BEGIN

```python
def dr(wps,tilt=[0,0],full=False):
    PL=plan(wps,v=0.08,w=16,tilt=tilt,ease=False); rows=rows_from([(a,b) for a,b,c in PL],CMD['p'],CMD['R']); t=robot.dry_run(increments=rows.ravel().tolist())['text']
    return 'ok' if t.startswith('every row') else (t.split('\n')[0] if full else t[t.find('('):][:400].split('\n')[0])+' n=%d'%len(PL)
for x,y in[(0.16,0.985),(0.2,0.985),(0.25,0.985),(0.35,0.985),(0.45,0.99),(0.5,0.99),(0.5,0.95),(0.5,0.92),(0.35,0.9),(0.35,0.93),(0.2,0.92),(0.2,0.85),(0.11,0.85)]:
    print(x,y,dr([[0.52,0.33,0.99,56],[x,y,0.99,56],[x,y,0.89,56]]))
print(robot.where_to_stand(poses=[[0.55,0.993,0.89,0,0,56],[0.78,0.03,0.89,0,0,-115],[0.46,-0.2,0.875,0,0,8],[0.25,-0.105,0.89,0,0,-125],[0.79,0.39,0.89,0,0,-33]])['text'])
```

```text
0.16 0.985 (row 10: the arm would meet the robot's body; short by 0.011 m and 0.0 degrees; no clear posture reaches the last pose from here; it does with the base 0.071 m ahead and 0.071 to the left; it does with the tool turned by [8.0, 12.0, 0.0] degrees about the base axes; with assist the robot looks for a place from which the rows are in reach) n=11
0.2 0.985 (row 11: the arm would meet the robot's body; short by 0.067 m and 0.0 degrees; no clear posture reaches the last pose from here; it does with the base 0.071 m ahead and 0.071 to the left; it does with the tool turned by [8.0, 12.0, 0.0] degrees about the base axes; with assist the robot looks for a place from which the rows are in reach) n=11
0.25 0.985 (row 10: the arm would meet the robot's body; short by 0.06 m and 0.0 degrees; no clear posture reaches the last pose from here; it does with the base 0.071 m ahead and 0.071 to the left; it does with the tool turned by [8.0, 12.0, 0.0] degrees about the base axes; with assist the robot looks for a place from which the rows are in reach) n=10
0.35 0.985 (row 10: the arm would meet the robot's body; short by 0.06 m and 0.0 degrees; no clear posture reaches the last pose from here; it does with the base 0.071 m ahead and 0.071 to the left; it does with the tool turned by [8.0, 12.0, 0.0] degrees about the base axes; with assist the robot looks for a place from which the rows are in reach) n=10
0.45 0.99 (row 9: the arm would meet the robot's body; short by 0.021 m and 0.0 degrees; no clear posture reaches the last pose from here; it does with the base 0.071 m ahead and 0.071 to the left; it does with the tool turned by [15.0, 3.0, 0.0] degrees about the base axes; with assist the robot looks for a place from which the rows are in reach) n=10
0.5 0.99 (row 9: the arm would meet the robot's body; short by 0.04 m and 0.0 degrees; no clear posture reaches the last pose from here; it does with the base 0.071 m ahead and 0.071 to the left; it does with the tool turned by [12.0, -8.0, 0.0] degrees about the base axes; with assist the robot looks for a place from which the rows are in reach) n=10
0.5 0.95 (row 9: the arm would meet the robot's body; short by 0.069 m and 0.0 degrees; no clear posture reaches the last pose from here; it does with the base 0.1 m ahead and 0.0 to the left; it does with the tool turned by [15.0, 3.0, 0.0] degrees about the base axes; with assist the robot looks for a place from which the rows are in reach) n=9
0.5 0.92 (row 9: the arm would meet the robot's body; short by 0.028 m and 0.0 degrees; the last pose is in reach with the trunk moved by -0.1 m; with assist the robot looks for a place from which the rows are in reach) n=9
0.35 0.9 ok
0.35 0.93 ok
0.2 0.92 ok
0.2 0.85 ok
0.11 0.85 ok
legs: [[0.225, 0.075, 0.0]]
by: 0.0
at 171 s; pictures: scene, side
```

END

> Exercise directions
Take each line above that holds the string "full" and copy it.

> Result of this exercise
def dr(wps,tilt=[0,0],full=False):
    return 'ok' if t.startswith('every row') else (t.split('\n')[0] if full else t[t.find('('):][:400].split('\n')[0])+' n=%d'%len(PL)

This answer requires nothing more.